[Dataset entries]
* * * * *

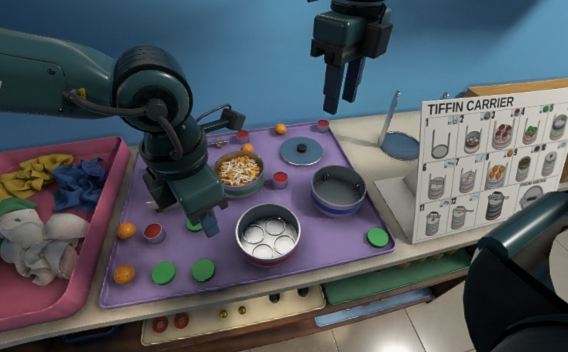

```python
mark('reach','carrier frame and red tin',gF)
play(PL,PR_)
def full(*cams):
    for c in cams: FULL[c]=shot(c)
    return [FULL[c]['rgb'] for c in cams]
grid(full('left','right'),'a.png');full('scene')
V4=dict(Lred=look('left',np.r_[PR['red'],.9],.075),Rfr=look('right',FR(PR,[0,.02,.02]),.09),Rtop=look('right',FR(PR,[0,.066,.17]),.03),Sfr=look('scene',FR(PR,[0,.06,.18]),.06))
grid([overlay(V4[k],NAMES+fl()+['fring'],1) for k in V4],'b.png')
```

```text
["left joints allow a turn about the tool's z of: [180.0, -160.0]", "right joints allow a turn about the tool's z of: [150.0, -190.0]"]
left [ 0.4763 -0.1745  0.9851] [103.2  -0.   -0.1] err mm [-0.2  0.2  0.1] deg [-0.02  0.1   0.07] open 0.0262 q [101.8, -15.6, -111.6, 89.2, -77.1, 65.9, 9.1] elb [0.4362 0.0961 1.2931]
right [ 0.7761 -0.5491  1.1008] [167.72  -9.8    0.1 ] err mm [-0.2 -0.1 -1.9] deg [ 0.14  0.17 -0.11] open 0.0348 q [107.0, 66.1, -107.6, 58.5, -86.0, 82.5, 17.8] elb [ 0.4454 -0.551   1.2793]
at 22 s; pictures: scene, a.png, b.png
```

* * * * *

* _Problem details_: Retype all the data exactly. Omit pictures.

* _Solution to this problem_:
```python
mark('reach','carrier frame and red tin',gF)
play(PL,PR_)
def full(*cams):
    for c in cams: FULL[c]=shot(c)
    return [FULL[c]['rgb'] for c in cams]
grid(full('left','right'),'a.png');full('scene')
V4=dict(Lred=look('left',np.r_[PR['red'],.9],.075),Rfr=look('right',FR(PR,[0,.02,.02]),.09),Rtop=look('right',FR(PR,[0,.066,.17]),.03),Sfr=look('scene',FR(PR,[0,.06,.18]),.06))
grid([overlay(V4[k],NAMES+fl()+['fring'],1) for k in V4],'b.png')
```

```text
["left joints allow a turn about the tool's z of: [180.0, -160.0]", "right joints allow a turn about the tool's z of: [150.0, -190.0]"]
left [ 0.4763 -0.1745  0.9851] [103.2  -0.   -0.1] err mm [-0.2  0.2  0.1] deg [-0.02  0.1   0.07] open 0.0262 q [101.8, -15.6, -111.6, 89.2, -77.1, 65.9, 9.1] elb [0.4362 0.0961 1.2931]
right [ 0.7761 -0.5491  1.1008] [167.72  -9.8    0.1 ] err mm [-0.2 -0.1 -1.9] deg [ 0.14  0.17 -0.11] open 0.0348 q [107.0, 66.1, -107.6, 58.5, -86.0, 82.5, 17.8] elb [ 0.4454 -0.551   1.2793]
at 22 s; pictures: scene, a.png, b.png
```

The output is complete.